Policjanci z mokotowskiego wydziału do walki z przestępczością przeciwko mieniu zatrzymali kobietę podejrzaną o rozbój. Beata W., używając podstępu, nawiązała znajomość, a następnie okradła poznaną w aptece kobietę, dając jej wcześniej tabletkę usypiającą i doprowadzając w ten sposób do stanu bezbronności.
Reklama
Reklama
Do zdarzenia doszło w październiku tamtego roku. Jak wynika z ustaleń policjantów prowadzących tę sprawę Beata W. zaczepiła w aptece przypadkową osobę i zaproponowała jej nabycie leku, który miał uśmierzyć ból i pomóc w chorobie, na którą cierpiała pokrzywdzona.
50-latka dwa dni później umówiła się z pokrzywdzoną w jej domu, gdzie przekazała bliżej nieustalony środek farmaceutyczny o działaniu nasennym, twierdząc, że jest to substancja, która ją wyleczy. Pokrzywdzona zażyła rzekomy lek, po którym zasnęła.

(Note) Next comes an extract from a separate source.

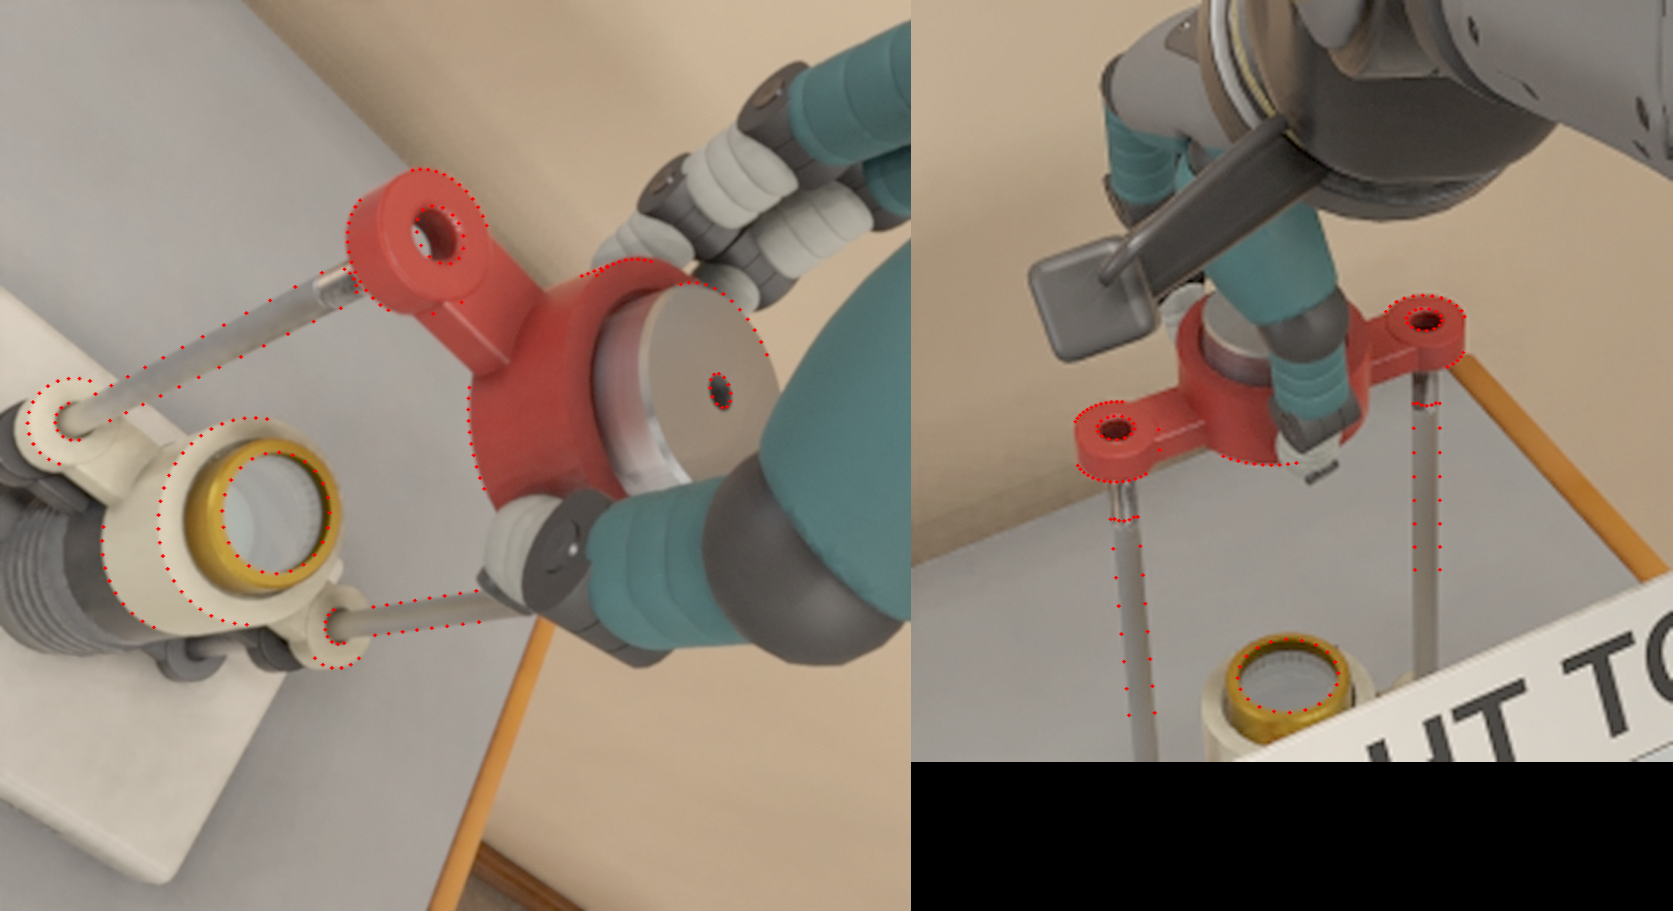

Kiedy obudziła się po około 8 godzinach okazało się, że ktoś splądrował jej mieszkanie i ukradł 1200 złotych.
Dzięki wytężonej pracy operacyjnej policjantów z mokotowskiego wydziału do walki z przestępczością przeciwko mieniu i współpracy z funkcjonariuszami wydziału wywiadu kryminalnego KSP, policjanci ustalili tożsamość kobiety i miejsce, w którym aktualnie przebywa.
Mokotowscy policjanci zatrzymali Beatę W. Kobieta była zaskoczona widokiem funkcjonariuszy. Po sprawdzeniu w policyjnych bazach danych okazało się 50-latka od 2 lat jest poszukiwana listem gończym przez sąd w Jastrzębiu Zdroju do odbycia kary 1,5 roku pozbawienia wolności za kradzież.

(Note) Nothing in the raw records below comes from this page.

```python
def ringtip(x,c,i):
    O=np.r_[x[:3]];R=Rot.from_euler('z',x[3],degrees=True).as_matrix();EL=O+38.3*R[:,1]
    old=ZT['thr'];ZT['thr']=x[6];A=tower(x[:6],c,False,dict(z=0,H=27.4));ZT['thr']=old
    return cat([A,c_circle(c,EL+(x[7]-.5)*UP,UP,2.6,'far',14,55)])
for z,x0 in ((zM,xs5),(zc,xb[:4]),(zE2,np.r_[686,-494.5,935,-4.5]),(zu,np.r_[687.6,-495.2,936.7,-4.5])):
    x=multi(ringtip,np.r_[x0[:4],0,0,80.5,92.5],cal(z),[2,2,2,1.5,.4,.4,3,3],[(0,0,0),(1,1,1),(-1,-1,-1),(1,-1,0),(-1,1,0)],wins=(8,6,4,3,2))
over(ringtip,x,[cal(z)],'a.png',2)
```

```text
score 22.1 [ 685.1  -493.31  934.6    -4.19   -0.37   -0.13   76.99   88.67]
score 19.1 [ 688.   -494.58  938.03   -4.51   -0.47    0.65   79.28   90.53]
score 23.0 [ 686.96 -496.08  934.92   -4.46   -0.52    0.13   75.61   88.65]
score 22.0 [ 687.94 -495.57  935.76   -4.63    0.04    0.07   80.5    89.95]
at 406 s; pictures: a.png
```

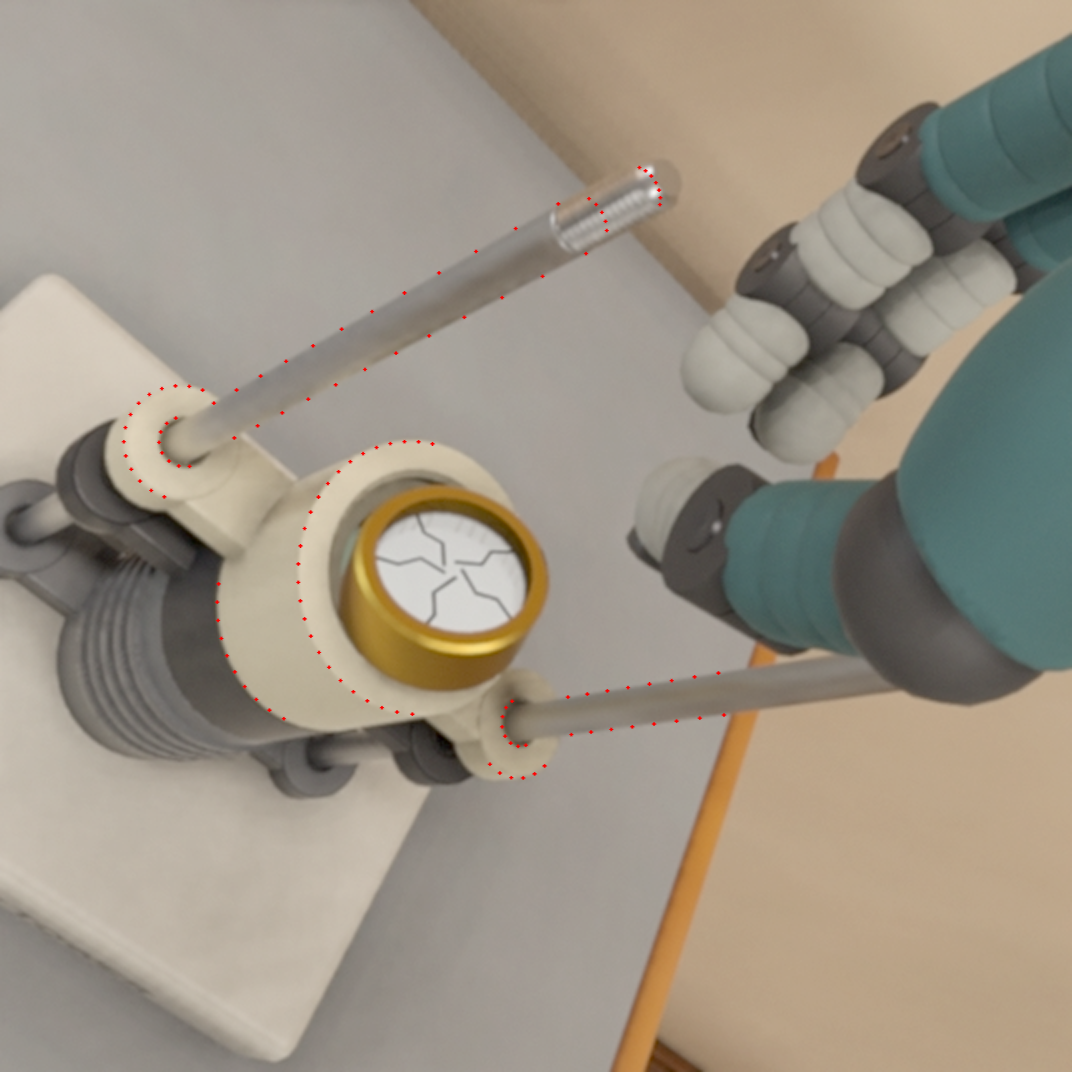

Wiele wskazuje na to, że Beata W. może mieć także związek z innym identycznym zdarzaniem, do którego doszło w czerwcu 2017 roku na szkodę mieszkanki Śródmieścia. Wtedy kobieta straciła pieniądze i mienie o łącznej wartości 7000 złotych.
Kobieta usłyszała już zarzut rozboju za co może jej grozić do 12 lat pozbawiania wolności. Na w niosek śledczych sąd zastosował wobec Beaty W. środek zapobiegawczy w postaci tymczasowego aresztu na 3 miesiące.